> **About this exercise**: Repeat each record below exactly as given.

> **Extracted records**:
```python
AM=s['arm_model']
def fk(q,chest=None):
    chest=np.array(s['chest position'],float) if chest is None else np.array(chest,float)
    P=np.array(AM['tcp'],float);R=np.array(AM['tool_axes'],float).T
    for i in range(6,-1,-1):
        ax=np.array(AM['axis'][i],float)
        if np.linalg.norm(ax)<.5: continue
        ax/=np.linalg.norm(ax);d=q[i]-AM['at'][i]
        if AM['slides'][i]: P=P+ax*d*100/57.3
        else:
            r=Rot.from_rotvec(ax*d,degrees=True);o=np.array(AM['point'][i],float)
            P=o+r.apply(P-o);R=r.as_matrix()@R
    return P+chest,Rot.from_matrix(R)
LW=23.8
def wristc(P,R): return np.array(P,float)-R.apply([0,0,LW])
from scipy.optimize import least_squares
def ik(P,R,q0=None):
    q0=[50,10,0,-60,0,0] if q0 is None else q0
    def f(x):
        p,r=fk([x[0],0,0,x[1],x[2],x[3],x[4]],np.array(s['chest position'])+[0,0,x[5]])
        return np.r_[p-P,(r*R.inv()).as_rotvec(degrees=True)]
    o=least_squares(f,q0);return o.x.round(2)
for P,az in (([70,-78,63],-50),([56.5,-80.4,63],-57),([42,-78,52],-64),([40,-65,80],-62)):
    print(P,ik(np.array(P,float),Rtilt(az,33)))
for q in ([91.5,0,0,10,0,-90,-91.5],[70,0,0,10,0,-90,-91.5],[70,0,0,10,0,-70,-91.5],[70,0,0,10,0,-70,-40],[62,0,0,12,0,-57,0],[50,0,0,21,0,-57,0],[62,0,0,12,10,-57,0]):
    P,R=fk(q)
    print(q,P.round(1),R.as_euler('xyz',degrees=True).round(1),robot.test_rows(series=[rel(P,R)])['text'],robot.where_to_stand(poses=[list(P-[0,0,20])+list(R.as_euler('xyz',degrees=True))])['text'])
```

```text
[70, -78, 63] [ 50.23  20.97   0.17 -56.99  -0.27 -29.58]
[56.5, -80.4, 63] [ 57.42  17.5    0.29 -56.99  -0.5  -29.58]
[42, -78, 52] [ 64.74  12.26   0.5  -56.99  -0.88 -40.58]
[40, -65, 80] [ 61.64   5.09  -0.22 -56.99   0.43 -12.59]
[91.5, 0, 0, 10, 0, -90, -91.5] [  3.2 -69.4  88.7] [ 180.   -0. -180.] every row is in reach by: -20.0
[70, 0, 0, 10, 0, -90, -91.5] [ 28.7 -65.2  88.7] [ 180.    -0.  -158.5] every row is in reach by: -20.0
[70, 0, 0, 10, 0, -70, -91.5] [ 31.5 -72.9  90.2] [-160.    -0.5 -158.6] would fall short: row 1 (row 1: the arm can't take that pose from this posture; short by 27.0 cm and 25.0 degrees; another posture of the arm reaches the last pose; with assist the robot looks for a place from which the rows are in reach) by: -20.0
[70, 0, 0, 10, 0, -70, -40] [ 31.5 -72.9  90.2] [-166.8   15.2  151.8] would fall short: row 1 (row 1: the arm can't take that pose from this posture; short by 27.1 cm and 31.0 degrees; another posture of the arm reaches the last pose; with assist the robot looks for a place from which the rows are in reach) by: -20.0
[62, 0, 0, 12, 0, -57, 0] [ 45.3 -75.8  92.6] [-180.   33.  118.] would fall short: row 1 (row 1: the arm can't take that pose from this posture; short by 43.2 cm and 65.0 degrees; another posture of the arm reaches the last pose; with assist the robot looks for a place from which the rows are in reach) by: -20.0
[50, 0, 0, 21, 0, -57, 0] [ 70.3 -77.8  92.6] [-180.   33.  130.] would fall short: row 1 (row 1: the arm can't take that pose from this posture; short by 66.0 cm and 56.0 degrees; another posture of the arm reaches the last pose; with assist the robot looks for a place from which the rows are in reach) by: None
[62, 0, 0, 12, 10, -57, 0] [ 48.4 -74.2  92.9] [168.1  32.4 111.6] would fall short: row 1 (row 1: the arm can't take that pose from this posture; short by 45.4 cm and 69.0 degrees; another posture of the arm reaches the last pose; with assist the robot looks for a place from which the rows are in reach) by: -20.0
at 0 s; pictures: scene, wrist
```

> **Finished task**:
```python
AM=s['arm_model']
def fk(q,chest=None):
    chest=np.array(s['chest position'],float) if chest is None else np.array(chest,float)
    P=np.array(AM['tcp'],float);R=np.array(AM['tool_axes'],float).T
    for i in range(6,-1,-1):
        ax=np.array(AM['axis'][i],float)
        if np.linalg.norm(ax)<.5: continue
        ax/=np.linalg.norm(ax);d=q[i]-AM['at'][i]
        if AM['slides'][i]: P=P+ax*d*100/57.3
        else:
            r=Rot.from_rotvec(ax*d,degrees=True);o=np.array(AM['point'][i],float)
            P=o+r.apply(P-o);R=r.as_matrix()@R
    return P+chest,Rot.from_matrix(R)
LW=23.8
def wristc(P,R): return np.array(P,float)-R.apply([0,0,LW])
from scipy.optimize import least_squares
def ik(P,R,q0=None):
    q0=[50,10,0,-60,0,0] if q0 is None else q0
    def f(x):
        p,r=fk([x[0],0,0,x[1],x[2],x[3],x[4]],np.array(s['chest position'])+[0,0,x[5]])
        return np.r_[p-P,(r*R.inv()).as_rotvec(degrees=True)]
    o=least_squares(f,q0);return o.x.round(2)
for P,az in (([70,-78,63],-50),([56.5,-80.4,63],-57),([42,-78,52],-64),([40,-65,80],-62)):
    print(P,ik(np.array(P,float),Rtilt(az,33)))
for q in ([91.5,0,0,10,0,-90,-91.5],[70,0,0,10,0,-90,-91.5],[70,0,0,10,0,-70,-91.5],[70,0,0,10,0,-70,-40],[62,0,0,12,0,-57,0],[50,0,0,21,0,-57,0],[62,0,0,12,10,-57,0]):
    P,R=fk(q)
    print(q,P.round(1),R.as_euler('xyz',degrees=True).round(1),robot.test_rows(series=[rel(P,R)])['text'],robot.where_to_stand(poses=[list(P-[0,0,20])+list(R.as_euler('xyz',degrees=True))])['text'])
```

```text
[70, -78, 63] [ 50.23  20.97   0.17 -56.99  -0.27 -29.58]
[56.5, -80.4, 63] [ 57.42  17.5    0.29 -56.99  -0.5  -29.58]
[42, -78, 52] [ 64.74  12.26   0.5  -56.99  -0.88 -40.58]
[40, -65, 80] [ 61.64   5.09  -0.22 -56.99   0.43 -12.59]
[91.5, 0, 0, 10, 0, -90, -91.5] [  3.2 -69.4  88.7] [ 180.   -0. -180.] every row is in reach by: -20.0
[70, 0, 0, 10, 0, -90, -91.5] [ 28.7 -65.2  88.7] [ 180.    -0.  -158.5] every row is in reach by: -20.0
[70, 0, 0, 10, 0, -70, -91.5] [ 31.5 -72.9  90.2] [-160.    -0.5 -158.6] would fall short: row 1 (row 1: the arm can't take that pose from this posture; short by 27.0 cm and 25.0 degrees; another posture of the arm reaches the last pose; with assist the robot looks for a place from which the rows are in reach) by: -20.0
[70, 0, 0, 10, 0, -70, -40] [ 31.5 -72.9  90.2] [-166.8   15.2  151.8] would fall short: row 1 (row 1: the arm can't take that pose from this posture; short by 27.1 cm and 31.0 degrees; another posture of the arm reaches the last pose; with assist the robot looks for a place from which the rows are in reach) by: -20.0
[62, 0, 0, 12, 0, -57, 0] [ 45.3 -75.8  92.6] [-180.   33.  118.] would fall short: row 1 (row 1: the arm can't take that pose from this posture; short by 43.2 cm and 65.0 degrees; another posture of the arm reaches the last pose; with assist the robot looks for a place from which the rows are in reach) by: -20.0
[50, 0, 0, 21, 0, -57, 0] [ 70.3 -77.8  92.6] [-180.   33.  130.] would fall short: row 1 (row 1: the arm can't take that pose from this posture; short by 66.0 cm and 56.0 degrees; another posture of the arm reaches the last pose; with assist the robot looks for a place from which the rows are in reach) by: None
[62, 0, 0, 12, 10, -57, 0] [ 48.4 -74.2  92.9] [168.1  32.4 111.6] would fall short: row 1 (row 1: the arm can't take that pose from this posture; short by 45.4 cm and 69.0 degrees; another posture of the arm reaches the last pose; with assist the robot looks for a place from which the rows are in reach) by: -20.0
at 0 s; pictures: scene, wrist
```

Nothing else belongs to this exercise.